Nuvve Provides First Quarter 2025
Financial Update
Investor Conference Call to be Held Today at 5:00 PM Eastern Time (2:00 PM PT)

SAN DIEGO, May 15, 2025 /PRNewswire/— Nuvve Holding Corp. (“Nuvve”, “we”, the “Company”) (Nasdaq: NVVE), a green energy technology company that provides a globally-available, commercial vehicle-to-grid (V2G) technology platform that enables electric vehicle (EV) batteries to store and resell unused energy back to the local electric grid and provides other grid services, today provided a first quarter 2025 update.
 First Quarter Highlights and Recent Developments

•Total revenue increased by 19.8% to $0.9 million in the first quarter of 2025 compared to the first quarter of 2024
•Operating expenses excluding cost of sales reduced by 20.7% to $6.0 million in the first quarter 2025 compared to the first quarter 2024
•Operating losses decreased by 22.9% to $5.6 million in the first quarter 2025 compared to the first quarter 2024
•Increased megawatts under management by 3.6% to 31.8 megawatts as of March 31, 2025 from 30.7 megawatts as of December 31, 2024
•We raised approximately $5.3 million in gross proceeds through debt obligations, private placement offerings, registered direct offerings, and exercise of warrants to purchase shares of common stock during the first quarter of 2025 to support our operations and growth initiatives.
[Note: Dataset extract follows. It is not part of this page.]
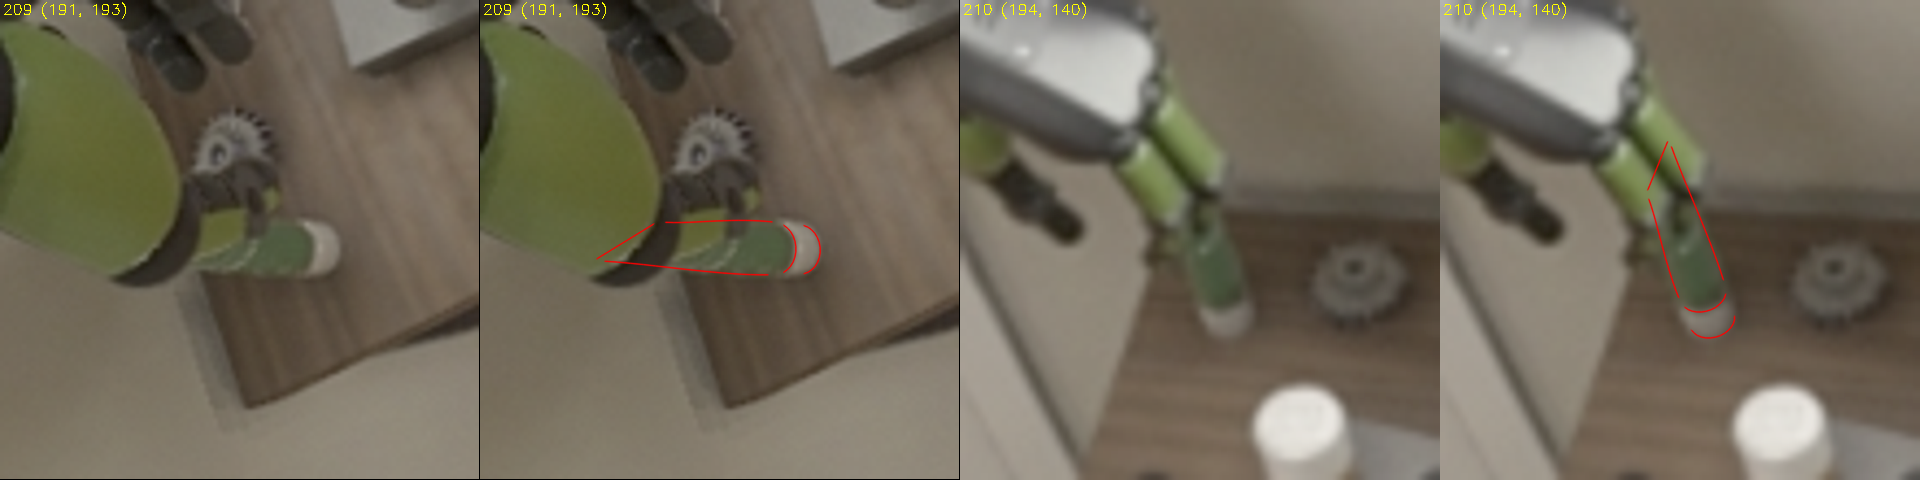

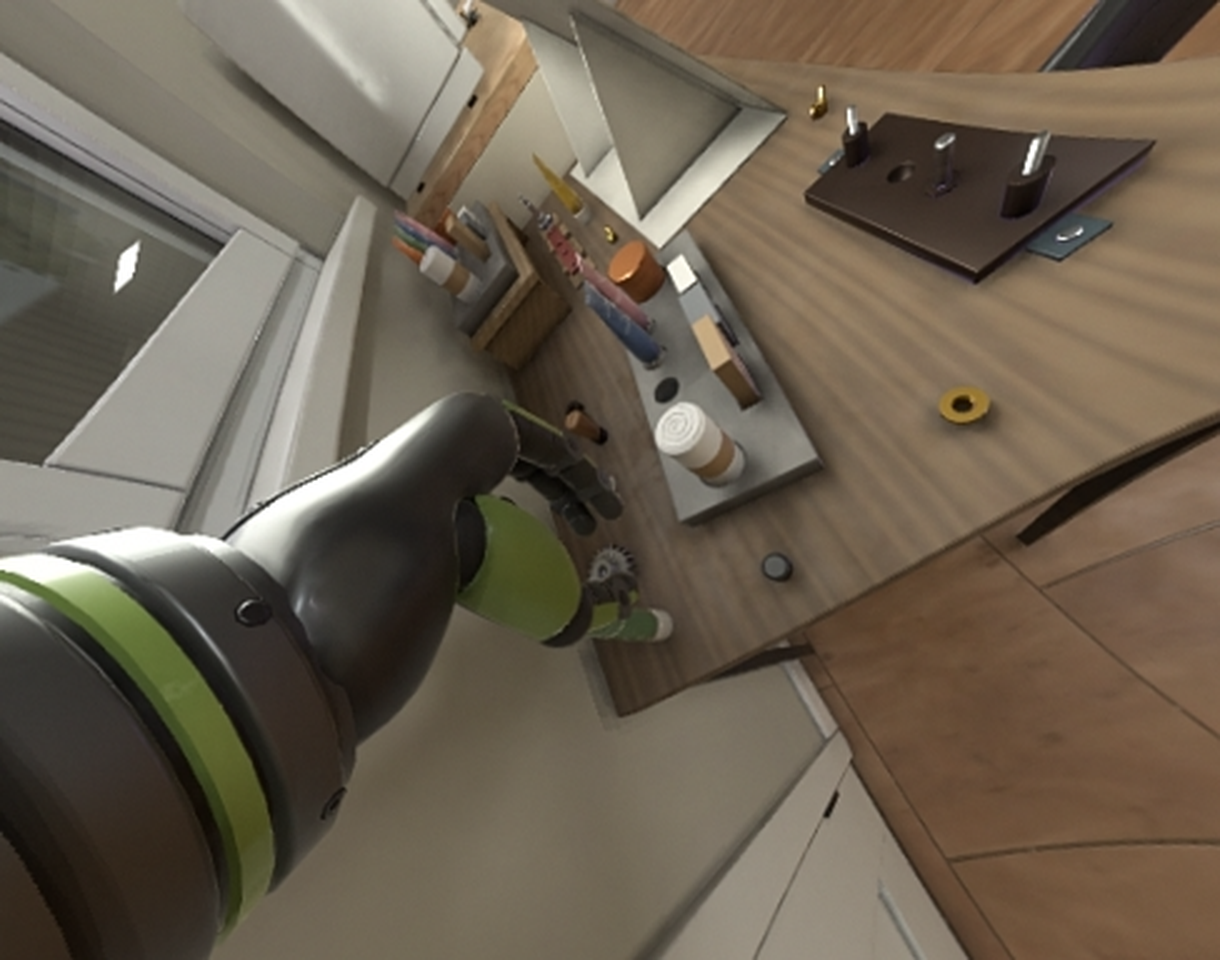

Cash and cash equivalents as of March 31, 2025 was $1.2 million.
Management Discussion

Gregory Poilasne, Chief Executive Officer of Nuvve, said, “Though the sales number are not yet reflecting it for different reasons, the transformation we have been undertaking since last year is coming together. We are also very excited about the possibility of future business expansion through potential merger and acquisition activities like our recent acquisition of Fermata. We look forward to sharing more details on the execution of our merger and acquisition strategy as it unfolds” .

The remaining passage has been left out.